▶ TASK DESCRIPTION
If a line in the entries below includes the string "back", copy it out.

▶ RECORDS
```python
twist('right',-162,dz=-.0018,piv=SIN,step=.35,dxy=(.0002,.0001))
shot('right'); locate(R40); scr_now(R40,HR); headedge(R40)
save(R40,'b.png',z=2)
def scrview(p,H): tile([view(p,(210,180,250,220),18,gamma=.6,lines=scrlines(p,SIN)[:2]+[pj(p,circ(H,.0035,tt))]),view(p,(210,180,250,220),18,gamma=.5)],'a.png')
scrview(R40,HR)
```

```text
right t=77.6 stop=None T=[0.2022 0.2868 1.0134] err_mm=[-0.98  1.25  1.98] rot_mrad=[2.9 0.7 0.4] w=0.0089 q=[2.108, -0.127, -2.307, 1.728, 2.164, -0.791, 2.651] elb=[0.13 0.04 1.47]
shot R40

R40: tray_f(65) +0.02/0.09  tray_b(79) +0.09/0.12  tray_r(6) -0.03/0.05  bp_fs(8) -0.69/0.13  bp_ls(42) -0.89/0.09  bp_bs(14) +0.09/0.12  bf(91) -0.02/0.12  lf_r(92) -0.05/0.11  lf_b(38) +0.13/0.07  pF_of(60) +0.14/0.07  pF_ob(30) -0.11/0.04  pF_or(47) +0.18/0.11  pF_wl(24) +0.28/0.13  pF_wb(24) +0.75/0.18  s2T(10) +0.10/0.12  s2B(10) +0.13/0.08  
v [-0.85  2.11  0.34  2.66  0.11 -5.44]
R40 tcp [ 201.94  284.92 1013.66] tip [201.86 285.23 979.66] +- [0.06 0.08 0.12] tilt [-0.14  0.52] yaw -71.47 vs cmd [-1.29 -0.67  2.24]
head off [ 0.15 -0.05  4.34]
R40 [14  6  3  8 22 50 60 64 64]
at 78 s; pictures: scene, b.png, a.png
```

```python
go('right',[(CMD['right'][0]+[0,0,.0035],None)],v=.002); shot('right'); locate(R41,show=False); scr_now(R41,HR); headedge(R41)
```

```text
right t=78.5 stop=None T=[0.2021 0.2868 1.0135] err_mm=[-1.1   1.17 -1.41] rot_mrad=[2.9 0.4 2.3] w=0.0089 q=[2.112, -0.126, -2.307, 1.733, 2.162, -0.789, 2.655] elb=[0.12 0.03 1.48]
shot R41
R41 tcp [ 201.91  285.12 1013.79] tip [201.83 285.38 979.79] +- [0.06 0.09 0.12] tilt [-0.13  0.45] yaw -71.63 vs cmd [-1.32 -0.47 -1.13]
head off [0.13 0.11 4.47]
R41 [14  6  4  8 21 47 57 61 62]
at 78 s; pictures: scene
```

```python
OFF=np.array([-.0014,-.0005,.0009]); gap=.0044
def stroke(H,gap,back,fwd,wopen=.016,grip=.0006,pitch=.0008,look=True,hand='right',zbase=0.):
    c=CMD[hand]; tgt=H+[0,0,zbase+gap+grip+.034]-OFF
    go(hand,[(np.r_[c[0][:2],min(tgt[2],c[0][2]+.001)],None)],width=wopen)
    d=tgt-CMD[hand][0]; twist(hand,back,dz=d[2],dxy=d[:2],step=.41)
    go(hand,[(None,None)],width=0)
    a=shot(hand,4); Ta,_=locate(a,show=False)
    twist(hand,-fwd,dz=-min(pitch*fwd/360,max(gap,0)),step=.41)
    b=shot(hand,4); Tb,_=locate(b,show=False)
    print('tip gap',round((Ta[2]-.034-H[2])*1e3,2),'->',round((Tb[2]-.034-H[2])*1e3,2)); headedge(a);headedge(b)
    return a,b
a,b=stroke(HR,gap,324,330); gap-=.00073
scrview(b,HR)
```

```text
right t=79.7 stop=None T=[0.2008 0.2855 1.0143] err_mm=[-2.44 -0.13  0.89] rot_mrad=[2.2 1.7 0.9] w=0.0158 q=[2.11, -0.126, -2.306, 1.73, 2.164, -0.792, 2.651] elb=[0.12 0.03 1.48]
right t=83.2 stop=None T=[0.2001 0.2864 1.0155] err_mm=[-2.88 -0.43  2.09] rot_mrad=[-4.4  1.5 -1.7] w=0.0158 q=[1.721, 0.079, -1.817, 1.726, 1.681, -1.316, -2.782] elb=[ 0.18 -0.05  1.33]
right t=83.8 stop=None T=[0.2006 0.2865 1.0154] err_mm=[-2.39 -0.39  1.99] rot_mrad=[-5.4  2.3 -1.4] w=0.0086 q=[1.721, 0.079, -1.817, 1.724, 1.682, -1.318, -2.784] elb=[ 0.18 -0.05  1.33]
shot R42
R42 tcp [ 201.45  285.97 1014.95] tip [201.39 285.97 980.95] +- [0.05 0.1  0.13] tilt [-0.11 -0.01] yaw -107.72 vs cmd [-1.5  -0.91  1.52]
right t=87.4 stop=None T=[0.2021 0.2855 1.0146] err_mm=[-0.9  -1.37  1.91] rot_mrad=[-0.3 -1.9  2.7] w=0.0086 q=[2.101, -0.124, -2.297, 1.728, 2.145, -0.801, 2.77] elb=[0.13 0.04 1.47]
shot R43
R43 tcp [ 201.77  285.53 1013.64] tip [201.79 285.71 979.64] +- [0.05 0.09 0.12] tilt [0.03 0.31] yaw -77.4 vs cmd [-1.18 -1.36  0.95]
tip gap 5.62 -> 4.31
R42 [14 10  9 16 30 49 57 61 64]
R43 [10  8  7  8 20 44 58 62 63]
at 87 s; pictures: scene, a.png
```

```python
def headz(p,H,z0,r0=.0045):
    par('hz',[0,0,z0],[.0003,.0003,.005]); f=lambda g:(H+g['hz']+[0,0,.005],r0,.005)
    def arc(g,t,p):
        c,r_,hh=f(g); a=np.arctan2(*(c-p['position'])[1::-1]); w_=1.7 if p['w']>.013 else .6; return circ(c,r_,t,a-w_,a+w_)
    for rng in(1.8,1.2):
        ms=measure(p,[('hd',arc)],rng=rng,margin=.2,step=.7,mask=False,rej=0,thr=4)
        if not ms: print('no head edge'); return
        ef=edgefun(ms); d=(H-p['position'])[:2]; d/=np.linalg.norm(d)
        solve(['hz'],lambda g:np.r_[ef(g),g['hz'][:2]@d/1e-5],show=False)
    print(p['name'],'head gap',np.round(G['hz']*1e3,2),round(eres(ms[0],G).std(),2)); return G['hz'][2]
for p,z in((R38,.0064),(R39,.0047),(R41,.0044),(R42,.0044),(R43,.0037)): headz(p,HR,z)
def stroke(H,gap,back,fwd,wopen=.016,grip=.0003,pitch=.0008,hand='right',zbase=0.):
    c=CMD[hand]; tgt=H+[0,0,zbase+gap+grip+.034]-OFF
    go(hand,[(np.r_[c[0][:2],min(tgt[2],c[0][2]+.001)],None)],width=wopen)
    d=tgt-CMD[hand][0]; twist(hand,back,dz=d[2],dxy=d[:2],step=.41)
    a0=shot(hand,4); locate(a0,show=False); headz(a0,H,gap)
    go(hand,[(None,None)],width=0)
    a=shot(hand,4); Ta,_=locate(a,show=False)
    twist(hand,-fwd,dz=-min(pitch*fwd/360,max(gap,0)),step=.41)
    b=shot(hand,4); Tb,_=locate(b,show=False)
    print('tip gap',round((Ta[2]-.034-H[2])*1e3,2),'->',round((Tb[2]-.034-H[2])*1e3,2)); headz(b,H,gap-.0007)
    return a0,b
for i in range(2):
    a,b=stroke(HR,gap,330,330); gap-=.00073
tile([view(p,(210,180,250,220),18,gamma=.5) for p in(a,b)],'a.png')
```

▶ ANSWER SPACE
def stroke(H,gap,back,fwd,wopen=.016,grip=.0006,pitch=.0008,look=True,hand='right',zbase=0.):
    d=tgt-CMD[hand][0]; twist(hand,back,dz=d[2],dxy=d[:2],step=.41)
def stroke(H,gap,back,fwd,wopen=.016,grip=.0003,pitch=.0008,hand='right',zbase=0.):
    d=tgt-CMD[hand][0]; twist(hand,back,dz=d[2],dxy=d[:2],step=.41)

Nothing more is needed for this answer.